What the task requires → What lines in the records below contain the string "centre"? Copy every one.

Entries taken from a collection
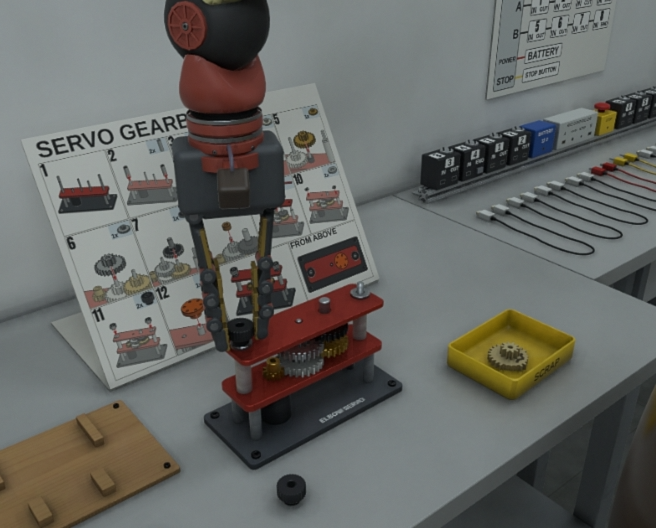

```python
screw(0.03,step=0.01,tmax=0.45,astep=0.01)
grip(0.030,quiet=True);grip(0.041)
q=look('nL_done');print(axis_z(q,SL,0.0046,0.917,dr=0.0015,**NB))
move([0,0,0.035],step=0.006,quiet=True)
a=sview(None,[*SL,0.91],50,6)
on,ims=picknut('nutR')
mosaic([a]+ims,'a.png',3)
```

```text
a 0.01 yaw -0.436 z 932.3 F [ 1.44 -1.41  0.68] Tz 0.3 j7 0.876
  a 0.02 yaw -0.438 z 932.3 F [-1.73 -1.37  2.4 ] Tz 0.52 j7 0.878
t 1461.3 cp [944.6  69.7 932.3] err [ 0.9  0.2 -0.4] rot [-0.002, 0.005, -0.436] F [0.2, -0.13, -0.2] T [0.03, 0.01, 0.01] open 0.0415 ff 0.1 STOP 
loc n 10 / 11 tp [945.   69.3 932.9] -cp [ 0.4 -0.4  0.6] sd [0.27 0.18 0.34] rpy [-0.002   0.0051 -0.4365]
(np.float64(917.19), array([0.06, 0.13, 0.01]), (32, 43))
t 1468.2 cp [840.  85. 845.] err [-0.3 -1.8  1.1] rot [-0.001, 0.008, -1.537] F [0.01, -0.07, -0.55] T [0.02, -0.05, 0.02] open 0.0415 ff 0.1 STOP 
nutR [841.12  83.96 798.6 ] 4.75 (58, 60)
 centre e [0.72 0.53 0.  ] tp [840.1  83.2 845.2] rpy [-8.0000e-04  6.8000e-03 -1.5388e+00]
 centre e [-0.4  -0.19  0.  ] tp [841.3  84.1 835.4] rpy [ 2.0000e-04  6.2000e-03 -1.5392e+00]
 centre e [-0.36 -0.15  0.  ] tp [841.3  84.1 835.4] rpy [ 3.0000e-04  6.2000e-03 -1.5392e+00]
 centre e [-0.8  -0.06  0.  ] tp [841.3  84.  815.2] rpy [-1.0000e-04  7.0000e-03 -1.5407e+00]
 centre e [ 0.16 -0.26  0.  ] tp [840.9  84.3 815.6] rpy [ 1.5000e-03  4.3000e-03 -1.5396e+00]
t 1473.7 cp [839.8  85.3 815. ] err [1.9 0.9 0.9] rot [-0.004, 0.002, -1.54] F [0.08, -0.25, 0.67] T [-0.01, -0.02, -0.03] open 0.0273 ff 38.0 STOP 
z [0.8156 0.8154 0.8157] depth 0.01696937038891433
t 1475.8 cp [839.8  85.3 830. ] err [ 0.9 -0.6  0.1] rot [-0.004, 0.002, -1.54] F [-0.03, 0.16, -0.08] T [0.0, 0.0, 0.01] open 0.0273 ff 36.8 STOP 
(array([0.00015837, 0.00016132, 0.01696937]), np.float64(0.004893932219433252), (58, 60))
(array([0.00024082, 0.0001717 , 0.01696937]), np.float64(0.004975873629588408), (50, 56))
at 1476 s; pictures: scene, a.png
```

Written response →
 centre e [0.72 0.53 0.  ] tp [840.1  83.2 845.2] rpy [-8.0000e-04  6.8000e-03 -1.5388e+00]
 centre e [-0.4  -0.19  0.  ] tp [841.3  84.1 835.4] rpy [ 2.0000e-04  6.2000e-03 -1.5392e+00]
 centre e [-0.36 -0.15  0.  ] tp [841.3  84.1 835.4] rpy [ 3.0000e-04  6.2000e-03 -1.5392e+00]
 centre e [-0.8  -0.06  0.  ] tp [841.3  84.  815.2] rpy [-1.0000e-04  7.0000e-03 -1.5407e+00]
 centre e [ 0.16 -0.26  0.  ] tp [840.9  84.3 815.6] rpy [ 1.5000e-03  4.3000e-03 -1.5396e+00]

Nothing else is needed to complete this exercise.